А теперь, Джонатан, не спеши. Ты привел его в комнату убитого, теперь выведи его обратно. Что же он делает теперь? Только что начался проливной дождь. Назад он идет под дождем. Снова пачкается у калитки. Идет по траве, поэтому никакой грязи на обуви. Вернулся домой. Весь мокрый, перчатки запачканы краской. Стирает краску с дверной ручки. Закрывает дверь. Кладет письма (если это были письма) и перчатки в водогрей ванной комнаты... пепел все еще должен быть в мусорном ящике. Снимает всю одежду и вешает ее в шкаф ванной комнаты... высохнет к утру. И она действительно высохла, но пиджак безнадежно испорчен. Что же он будет делать с пиджаком? Сначала он ищет следы краски на нем. Если бы он нашел краску, то постарался бы уничтожить его, но горе человеку, пытающемуся уничтожить пиджак в доме, где заправляют женщины. Если же он не обнаружил краску, он, несомненно, постарался бы потихоньку избавиться от него, подарив его, скажем, бедным.

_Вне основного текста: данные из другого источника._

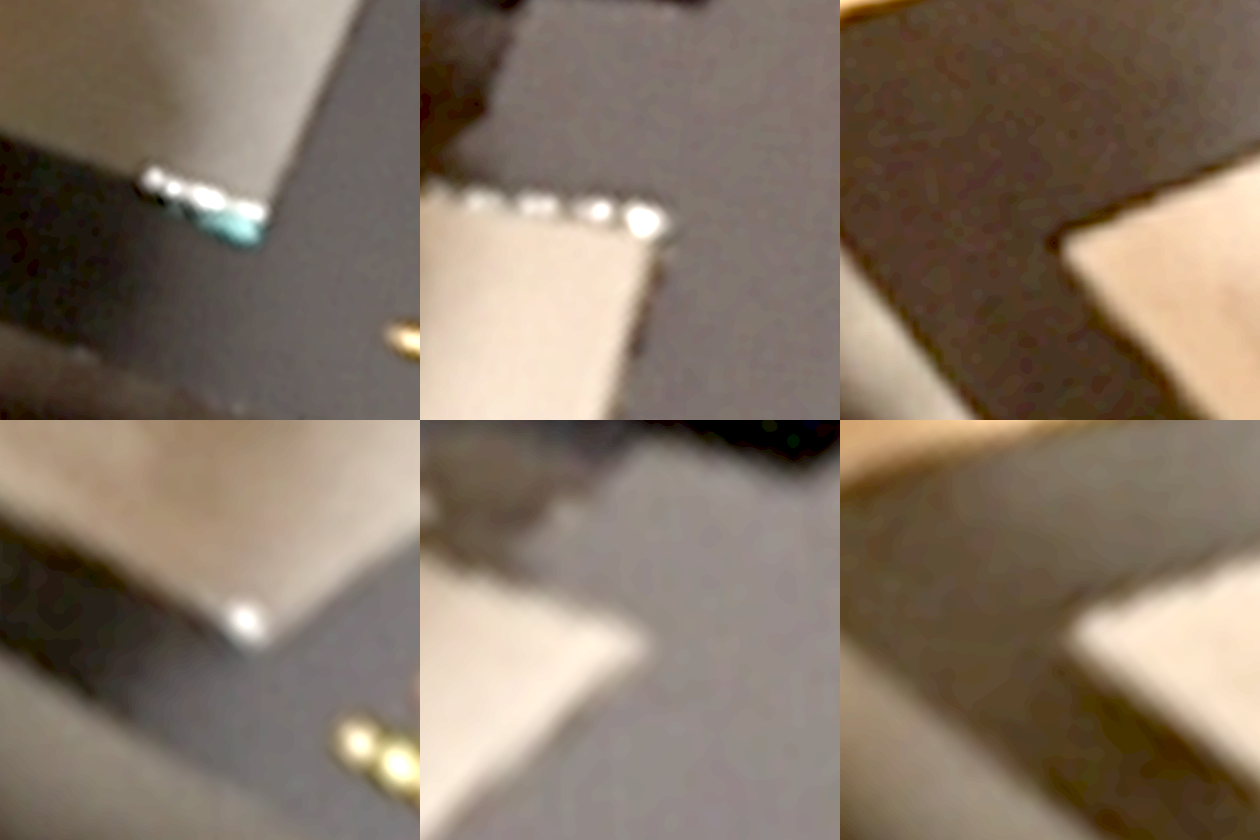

|260| Отлично, отлично, получается очень забавно. Но как установить, правильно я думаю или нет? Надо поставить два вопроса. Во-первых, можно ли найти пепел сгоревших перчаток? И металлические пуговицы, если эта пара похожа на все другие пары, найденные у него? Если мы сумеем найти пепел и пуговицы, мы на верном пути. Если нам удастся отыскать также груду пепла от сгоревших бумаг, то версия с шантажом верна. Во-вторых, где пиджак? Если бы мы смогли найти мельчайшие следы краски с калитки Джона Доу на нем, то тогда вся наша версия была бы полностью подтверждена».

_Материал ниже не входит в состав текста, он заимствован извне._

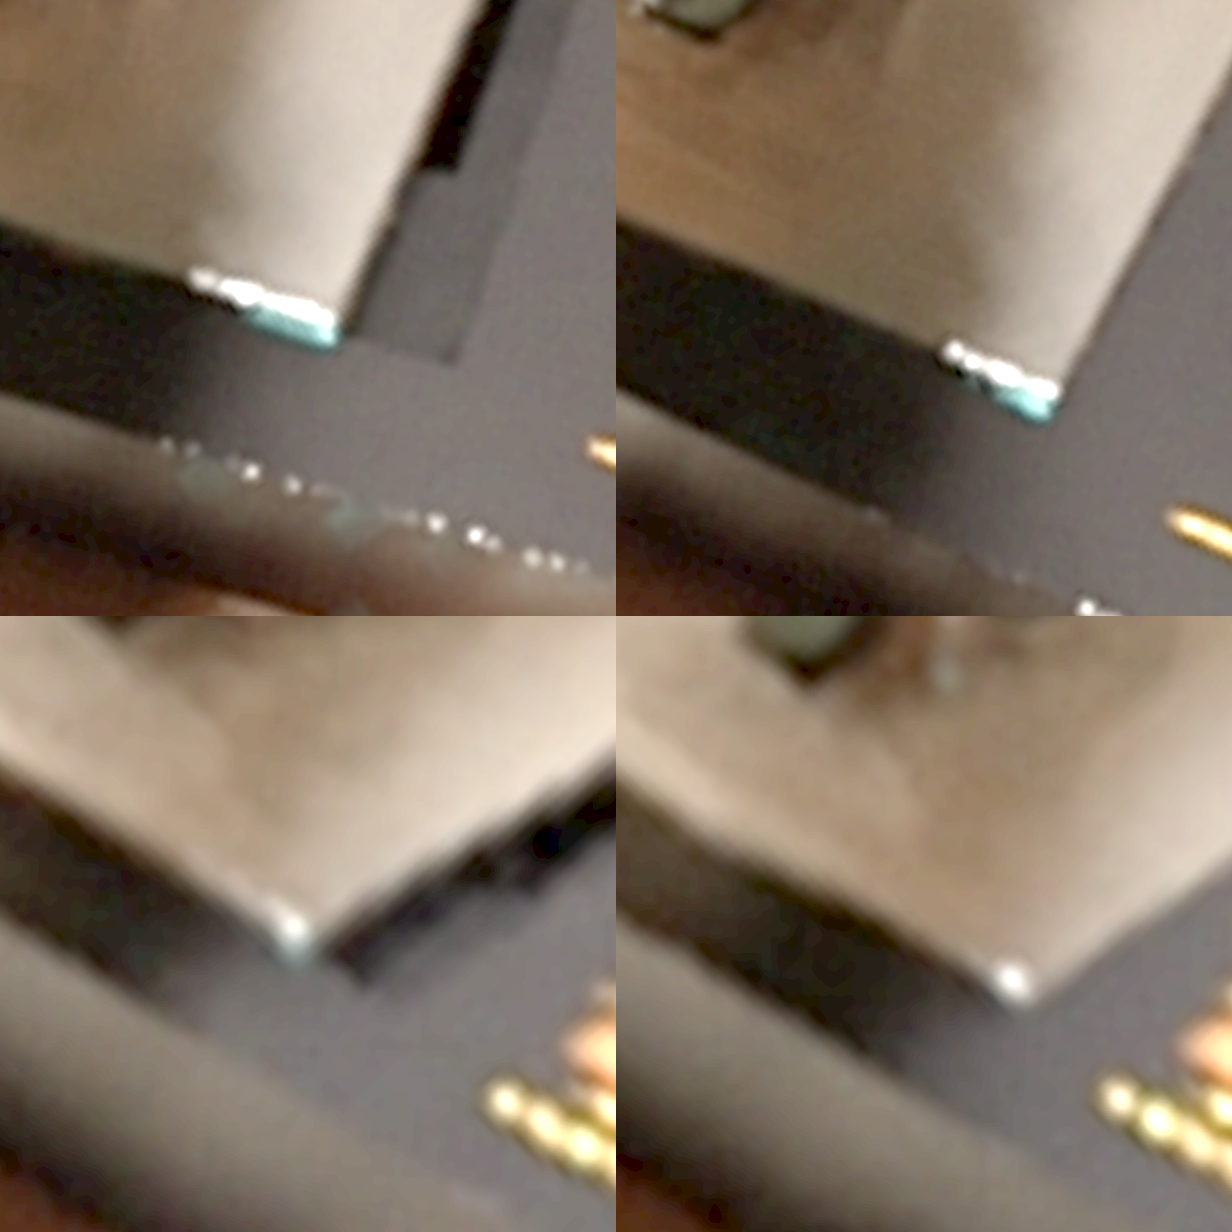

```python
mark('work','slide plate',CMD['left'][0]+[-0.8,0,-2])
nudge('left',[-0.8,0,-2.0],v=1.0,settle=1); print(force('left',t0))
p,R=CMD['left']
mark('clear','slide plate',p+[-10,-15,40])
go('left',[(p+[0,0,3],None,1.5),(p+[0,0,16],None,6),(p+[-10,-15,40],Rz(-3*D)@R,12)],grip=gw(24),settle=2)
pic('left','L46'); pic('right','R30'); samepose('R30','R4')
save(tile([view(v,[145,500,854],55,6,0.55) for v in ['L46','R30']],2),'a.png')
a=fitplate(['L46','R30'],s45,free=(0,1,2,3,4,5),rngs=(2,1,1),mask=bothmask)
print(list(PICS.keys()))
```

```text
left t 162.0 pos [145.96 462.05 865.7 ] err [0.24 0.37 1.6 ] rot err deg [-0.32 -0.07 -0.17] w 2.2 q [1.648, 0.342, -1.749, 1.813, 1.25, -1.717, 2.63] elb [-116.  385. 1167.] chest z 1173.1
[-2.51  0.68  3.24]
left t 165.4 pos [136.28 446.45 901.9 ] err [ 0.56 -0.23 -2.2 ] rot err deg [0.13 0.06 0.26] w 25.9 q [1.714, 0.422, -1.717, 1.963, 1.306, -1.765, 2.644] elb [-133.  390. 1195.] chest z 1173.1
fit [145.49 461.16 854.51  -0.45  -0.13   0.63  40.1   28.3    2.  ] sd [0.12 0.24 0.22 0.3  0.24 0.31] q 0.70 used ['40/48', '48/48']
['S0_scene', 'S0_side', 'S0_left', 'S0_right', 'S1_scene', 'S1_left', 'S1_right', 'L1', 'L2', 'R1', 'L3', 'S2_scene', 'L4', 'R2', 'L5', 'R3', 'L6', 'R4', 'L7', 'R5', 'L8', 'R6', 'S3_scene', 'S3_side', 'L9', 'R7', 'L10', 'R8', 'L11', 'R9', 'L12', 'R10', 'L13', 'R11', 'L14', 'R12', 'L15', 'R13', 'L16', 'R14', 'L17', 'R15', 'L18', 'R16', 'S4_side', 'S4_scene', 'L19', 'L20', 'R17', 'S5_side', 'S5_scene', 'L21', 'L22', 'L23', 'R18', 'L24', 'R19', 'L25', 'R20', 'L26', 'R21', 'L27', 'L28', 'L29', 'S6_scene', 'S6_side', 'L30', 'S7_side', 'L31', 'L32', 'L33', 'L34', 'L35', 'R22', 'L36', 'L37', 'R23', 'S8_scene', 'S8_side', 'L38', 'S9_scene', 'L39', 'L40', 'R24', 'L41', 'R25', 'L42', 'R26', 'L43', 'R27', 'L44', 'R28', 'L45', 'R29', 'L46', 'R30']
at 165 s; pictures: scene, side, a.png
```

Я несколько углубился в этот анализ потому, что хотел выделить два момента в постановке вопросов, т. е. в том, что играет главенствующую роль в истории, как и во всякой науке.

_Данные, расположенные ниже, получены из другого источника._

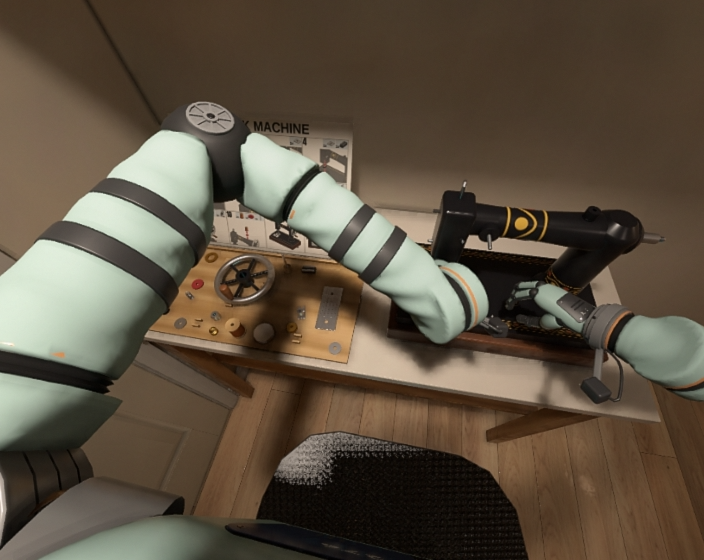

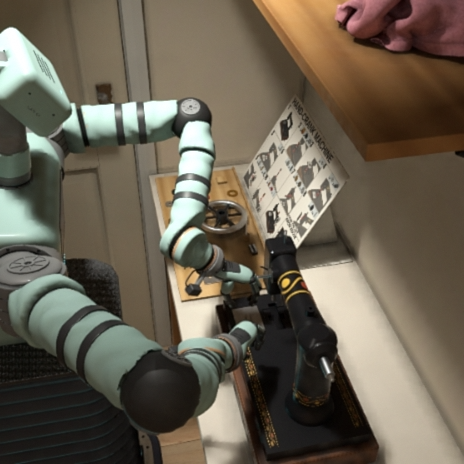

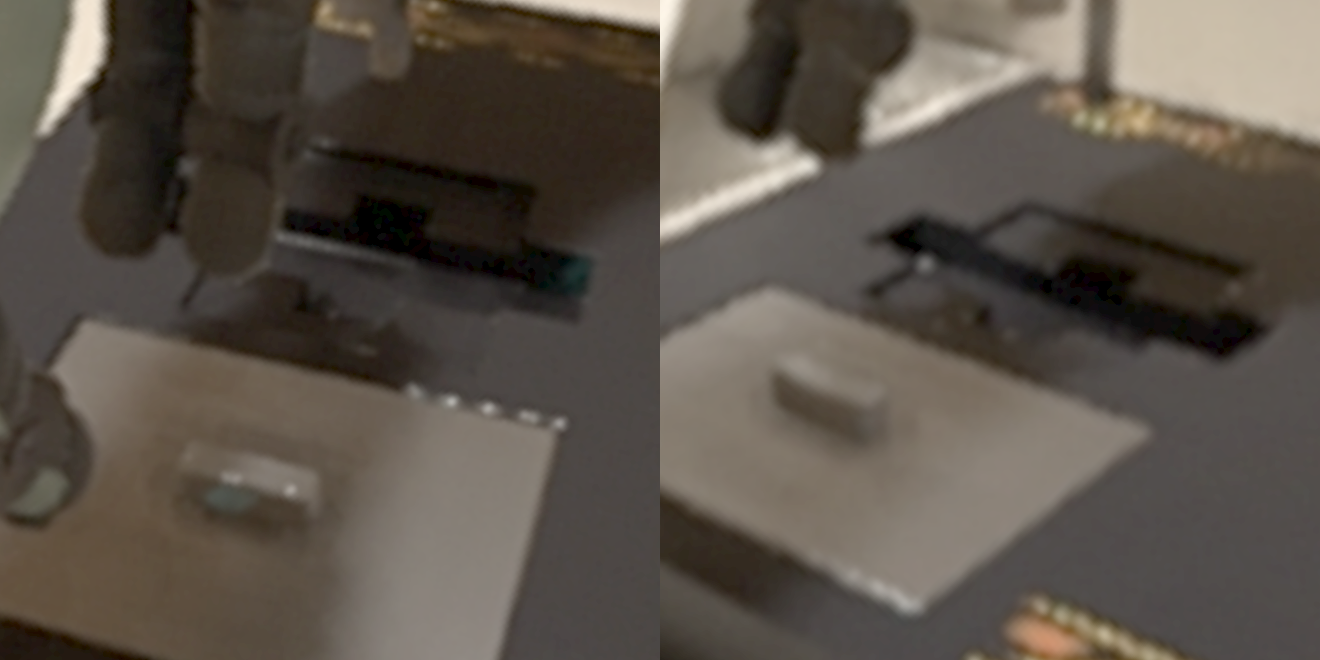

1. Каждый шаг в ходе рассуждений зависит от постановки соответствующего вопроса. Вопрос – это гремучая смесь в пистоне патрона, движущая сила каждого взрыва. Но данная метафора не совсем точна. При каждом новом взрыве пистона взрывается один и тот же вид гремучей смеси. Но никто из тех, кто понимает метод постановки вопросов в исследовании, не будет задавать все время один и тот же вопрос: «Кто убил Джона Доу?» Каждый раз он будет ставить другой вопрос. И совершенно недостаточно иметь только набор вопросов, охватывающих все поле исследования, и задавать их в произвольной последовательности: вопросы должны ставиться в правильном порядке. Декарт, один из трех великих мастеров логики постановки вопроса (двумя другими были Сократ и Бэкон), подчеркивал эту мысль, объявляя ее кардинальным принципом научного метода. Но если взглянуть на современные работы по логике, то видно, что все призывы Декарта оказались тщетными. Среди современных логиков царит своеобразный заговор: для них главная задача ученого – «составить суждение», или «утвердить положение», или же «понять факты», а также «охватить» или «понять» отношения между ними. Все это говорит о том, что у них нет ни малейшего представления о научном мышлении, а сами они за описание научного познания хотят выдать описание собственного случайного, ненаучного, несистематического мышления.

2. Эти вопросы не задает один человек другому в надежде, что тот просветит его, дав ответы на них. Как и все научные вопросы, ученый задает их самому себе. Это сократовская идея, которую выразил Платон, определив мысль как «диалог души с самой собою», причем из собственных произведений Платона ясно видно, что под диалогом он подразумевал процесс выработки правильного вопроса и ответа на него. Когда Сократ учил своих молодых учеников, задавая им вопросы, он учил их, как ставить вопросы самим себе, и показывал им на примерах, к каким поразительным результатам может прийти даже самый темный из них, задавая разумные вопросы самому себе, вместо того чтобы просто глазеть на себя в соответствии с предписаниями наших современных эпистемологов, надеющихся, что, когда мы сделаем наши души «чистой доской», мы наконец «поймем факты».